Para rękawiczek część 3 - Marzec
Eric: Czemu głupotach?
Iwona: Eee, nie ważne. Co się stało, że postanowiłeś wrzucić na luz?
Eric: Siostra mi kazała.
Iwona: Ile ma lat?
Eric: 33
Iwona: Nie ma to jak nadopiekuńcze starsze rodzeństwo. Ale zgadzam się z nią. To co teraz robisz, że nie pracujesz?
Eric: Piszę z tobą.
Iwona: To co robiłeś wcześniej, albo będziesz robił potem?
Eric: Leżał na łóżku i rzucał piłeczką w sufit.
Iwona: Ambitnie. Ale trochę lenistwa ci nie zaszkodzi. Nie będę przeszkadzac xD
Iwona: Jeszcze zapytam: widziałeś się z Agatą?
Eric: Wczoraj.
Iwona: Jak ją znowu zobaczysz, to przypomnij jej o mnie. Nie wiem, co tam z Thomem robią, ale nie ma czasu mi nawet odpisać.

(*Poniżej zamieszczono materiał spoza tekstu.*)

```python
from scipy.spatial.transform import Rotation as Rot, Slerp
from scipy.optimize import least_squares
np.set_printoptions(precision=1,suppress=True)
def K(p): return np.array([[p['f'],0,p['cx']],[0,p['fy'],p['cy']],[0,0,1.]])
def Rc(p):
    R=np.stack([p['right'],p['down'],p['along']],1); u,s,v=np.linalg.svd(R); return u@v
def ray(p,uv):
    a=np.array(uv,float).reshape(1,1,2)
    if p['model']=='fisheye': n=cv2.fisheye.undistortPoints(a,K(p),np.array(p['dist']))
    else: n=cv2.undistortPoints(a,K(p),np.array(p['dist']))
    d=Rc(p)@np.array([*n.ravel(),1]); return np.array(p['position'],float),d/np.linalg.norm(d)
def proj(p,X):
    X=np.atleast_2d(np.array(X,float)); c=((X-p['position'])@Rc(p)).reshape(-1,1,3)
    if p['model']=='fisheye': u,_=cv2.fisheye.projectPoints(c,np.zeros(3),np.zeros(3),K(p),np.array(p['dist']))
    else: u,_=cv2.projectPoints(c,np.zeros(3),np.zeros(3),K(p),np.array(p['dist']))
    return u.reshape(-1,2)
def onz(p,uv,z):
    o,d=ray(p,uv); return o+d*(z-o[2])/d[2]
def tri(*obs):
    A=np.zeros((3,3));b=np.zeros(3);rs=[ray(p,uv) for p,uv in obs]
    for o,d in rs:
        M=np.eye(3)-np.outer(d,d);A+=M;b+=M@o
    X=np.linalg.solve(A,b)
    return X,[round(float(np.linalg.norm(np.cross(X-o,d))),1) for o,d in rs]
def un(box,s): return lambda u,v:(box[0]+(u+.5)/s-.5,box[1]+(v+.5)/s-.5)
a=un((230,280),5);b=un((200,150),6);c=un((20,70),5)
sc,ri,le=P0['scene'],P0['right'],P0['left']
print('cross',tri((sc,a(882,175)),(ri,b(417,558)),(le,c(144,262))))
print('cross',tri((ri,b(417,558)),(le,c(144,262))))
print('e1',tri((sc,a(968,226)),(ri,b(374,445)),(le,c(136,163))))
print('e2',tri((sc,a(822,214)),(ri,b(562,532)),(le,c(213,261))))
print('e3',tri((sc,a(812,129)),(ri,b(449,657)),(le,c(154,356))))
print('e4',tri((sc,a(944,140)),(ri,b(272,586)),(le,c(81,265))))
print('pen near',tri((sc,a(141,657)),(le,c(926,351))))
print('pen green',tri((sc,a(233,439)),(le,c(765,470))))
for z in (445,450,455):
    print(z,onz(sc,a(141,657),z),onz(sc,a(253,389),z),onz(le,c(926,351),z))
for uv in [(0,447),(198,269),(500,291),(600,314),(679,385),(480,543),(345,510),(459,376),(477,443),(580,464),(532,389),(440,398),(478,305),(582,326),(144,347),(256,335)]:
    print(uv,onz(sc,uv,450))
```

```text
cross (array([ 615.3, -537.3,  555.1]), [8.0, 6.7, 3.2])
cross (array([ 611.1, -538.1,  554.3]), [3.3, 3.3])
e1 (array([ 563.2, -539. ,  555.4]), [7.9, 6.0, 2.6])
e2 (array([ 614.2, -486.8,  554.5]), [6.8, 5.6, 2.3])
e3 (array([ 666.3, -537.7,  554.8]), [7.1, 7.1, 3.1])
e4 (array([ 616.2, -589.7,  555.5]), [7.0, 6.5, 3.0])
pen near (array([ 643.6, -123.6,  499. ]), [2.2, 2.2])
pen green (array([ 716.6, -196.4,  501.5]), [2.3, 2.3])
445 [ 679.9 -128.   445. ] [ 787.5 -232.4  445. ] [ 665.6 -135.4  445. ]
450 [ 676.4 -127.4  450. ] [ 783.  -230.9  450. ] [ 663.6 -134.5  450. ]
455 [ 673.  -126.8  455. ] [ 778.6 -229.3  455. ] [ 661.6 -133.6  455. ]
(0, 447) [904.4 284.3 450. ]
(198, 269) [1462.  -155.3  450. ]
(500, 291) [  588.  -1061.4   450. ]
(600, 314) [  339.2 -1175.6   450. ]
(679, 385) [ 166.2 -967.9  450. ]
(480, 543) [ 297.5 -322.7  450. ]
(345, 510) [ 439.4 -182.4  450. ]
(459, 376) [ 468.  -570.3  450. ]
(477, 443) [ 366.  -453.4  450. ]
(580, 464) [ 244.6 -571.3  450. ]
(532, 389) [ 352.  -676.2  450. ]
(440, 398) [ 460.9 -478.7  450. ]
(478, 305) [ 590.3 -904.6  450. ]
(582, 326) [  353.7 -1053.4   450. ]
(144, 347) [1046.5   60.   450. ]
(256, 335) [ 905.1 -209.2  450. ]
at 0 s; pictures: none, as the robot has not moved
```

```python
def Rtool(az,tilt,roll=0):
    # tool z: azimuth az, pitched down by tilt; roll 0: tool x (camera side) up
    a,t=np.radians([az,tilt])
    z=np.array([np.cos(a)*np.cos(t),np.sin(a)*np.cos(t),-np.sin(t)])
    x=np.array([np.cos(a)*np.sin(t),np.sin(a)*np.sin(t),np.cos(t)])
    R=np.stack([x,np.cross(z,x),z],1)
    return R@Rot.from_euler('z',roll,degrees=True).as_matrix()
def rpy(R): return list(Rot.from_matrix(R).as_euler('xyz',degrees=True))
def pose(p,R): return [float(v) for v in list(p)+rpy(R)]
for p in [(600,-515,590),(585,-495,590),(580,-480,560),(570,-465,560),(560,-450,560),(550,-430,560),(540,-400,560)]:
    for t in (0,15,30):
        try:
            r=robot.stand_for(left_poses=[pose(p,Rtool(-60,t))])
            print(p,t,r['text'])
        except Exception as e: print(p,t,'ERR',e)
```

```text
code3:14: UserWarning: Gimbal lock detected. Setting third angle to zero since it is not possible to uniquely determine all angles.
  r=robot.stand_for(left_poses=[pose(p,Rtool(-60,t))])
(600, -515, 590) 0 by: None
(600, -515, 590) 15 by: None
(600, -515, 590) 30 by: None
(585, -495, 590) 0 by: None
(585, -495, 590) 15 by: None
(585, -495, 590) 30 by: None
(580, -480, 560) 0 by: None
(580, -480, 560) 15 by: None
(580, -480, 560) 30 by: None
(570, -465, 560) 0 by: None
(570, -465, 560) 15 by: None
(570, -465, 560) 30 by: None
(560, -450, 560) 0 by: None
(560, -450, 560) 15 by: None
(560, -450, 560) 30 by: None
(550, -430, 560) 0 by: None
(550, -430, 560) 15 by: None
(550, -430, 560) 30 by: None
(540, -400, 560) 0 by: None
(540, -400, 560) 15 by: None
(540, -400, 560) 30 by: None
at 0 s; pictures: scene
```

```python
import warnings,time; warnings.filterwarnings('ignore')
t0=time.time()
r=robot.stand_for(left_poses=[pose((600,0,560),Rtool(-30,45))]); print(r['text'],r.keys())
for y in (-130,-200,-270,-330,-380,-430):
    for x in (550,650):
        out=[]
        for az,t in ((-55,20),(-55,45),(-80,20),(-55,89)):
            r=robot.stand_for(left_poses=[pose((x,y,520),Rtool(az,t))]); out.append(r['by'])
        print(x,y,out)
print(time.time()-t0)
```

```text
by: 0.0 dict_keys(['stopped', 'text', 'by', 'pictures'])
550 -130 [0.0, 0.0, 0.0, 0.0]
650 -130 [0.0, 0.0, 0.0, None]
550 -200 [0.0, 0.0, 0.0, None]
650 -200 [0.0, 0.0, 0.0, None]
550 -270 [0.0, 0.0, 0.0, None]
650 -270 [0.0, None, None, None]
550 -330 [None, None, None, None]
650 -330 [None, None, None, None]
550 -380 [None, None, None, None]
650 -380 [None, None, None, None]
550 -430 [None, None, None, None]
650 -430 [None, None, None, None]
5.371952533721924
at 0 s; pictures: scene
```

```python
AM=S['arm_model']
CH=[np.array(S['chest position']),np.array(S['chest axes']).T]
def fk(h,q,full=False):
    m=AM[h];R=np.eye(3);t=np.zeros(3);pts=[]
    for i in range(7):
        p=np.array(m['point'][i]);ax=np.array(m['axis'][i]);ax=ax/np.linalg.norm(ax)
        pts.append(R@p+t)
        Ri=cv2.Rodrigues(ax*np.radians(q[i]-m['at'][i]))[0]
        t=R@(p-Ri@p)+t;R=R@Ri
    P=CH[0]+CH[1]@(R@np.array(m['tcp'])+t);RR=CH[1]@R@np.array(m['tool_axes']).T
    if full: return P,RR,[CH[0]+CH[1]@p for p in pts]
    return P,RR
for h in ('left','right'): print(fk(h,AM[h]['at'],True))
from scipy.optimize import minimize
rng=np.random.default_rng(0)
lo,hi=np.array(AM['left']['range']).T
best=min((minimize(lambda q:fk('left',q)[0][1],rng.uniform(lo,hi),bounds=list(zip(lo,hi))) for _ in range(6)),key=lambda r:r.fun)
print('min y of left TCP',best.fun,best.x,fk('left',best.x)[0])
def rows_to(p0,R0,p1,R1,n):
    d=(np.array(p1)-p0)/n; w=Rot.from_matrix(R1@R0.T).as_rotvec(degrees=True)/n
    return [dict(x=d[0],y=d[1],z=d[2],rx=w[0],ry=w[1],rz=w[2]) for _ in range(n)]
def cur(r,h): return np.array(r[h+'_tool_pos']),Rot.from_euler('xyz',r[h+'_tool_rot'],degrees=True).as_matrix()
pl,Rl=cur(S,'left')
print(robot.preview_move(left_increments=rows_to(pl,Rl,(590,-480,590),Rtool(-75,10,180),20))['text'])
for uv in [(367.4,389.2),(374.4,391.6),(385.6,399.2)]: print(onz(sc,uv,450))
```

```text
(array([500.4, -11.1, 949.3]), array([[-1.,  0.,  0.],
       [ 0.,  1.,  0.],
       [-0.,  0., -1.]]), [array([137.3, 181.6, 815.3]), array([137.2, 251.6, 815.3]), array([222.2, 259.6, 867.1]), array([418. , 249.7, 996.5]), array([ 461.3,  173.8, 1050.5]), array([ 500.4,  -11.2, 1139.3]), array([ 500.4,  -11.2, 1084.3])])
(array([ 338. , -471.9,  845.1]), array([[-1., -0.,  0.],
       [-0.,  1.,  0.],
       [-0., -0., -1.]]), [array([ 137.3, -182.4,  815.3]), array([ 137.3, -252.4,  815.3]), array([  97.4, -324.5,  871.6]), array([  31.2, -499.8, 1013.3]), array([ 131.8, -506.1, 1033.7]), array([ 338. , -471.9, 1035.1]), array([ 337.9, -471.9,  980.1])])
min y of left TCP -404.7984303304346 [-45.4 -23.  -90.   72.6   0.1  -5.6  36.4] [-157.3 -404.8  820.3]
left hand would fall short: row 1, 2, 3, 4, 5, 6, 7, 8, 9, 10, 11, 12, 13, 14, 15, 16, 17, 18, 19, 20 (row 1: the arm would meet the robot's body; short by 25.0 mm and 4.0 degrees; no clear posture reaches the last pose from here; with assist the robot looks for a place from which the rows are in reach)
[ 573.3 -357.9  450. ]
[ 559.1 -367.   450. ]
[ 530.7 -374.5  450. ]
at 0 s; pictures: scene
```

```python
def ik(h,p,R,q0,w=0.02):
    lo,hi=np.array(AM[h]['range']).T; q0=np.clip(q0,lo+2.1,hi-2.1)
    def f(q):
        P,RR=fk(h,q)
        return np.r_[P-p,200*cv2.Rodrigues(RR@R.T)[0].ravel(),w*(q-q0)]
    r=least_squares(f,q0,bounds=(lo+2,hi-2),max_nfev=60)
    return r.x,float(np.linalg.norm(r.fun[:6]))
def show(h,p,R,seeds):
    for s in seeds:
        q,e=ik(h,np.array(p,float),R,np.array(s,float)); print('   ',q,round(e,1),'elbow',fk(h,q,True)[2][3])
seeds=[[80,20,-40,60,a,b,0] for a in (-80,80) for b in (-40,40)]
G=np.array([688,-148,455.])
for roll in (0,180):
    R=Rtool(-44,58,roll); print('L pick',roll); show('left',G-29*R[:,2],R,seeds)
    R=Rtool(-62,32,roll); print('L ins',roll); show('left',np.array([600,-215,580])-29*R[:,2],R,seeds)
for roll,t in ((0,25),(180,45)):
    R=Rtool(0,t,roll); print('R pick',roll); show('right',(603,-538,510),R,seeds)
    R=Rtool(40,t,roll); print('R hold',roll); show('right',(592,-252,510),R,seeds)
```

Eric: Dzisiaj są u jego rodziców.
Iwona: Aaa, faktycznie! Wspominała o tym. Na bank sie stresuje.
Eric: Nie ma powodu. Przecież ich zna.
Iwona: Ale nie jako przyszłych teściów. Do tej pory traktowali ją jako dobrego pracownika, a nie jako przyszłą żonę sojego jedynego syna.
Eric: Ale Thom z Agatą są już jakiś czas przeciez razem.
Iwona: Agata zobaczy ich po raz pierwszy od kąd stamtąd wyjechała stresuje się na więcej niż stówę. Znam ją.
Eric: Nie wątpię.
Iwona: Na razie.
2
PON. 17:00
Eric: Przegrałaś zakład. A myślałem, że wytrzymasz dłużej.
Iwona: Jaki zakład?
Iwona: O matko...
Iwona: Kurde
Iwona: Ej, ale przecież nie napisałam, że Thom się żeni i że masz być jego świadkiem i nic nie wspomniałam o żadnym prezencie ani o kartce.
Eric: Nie napisałaś bezpośrednio, ale pośrednio. Liczy się. Przegrałaś.
Iwona: To nie fair! Przecież nie zrobiłam tego specjalnie!
Eric: Ubierz się ładnie, Roszpunko, chcę, żeby towarzyszyła mi dama z rodu królewskiego ;)
Iwona: Spadaj
Iwona: Specjalnie ubiorę się w łachmany.
Eric: Zakład, że nie?
Iwona: Spadaj z tymi zakładami.
Eric: Będziesz miała drugą szansę na mój motor.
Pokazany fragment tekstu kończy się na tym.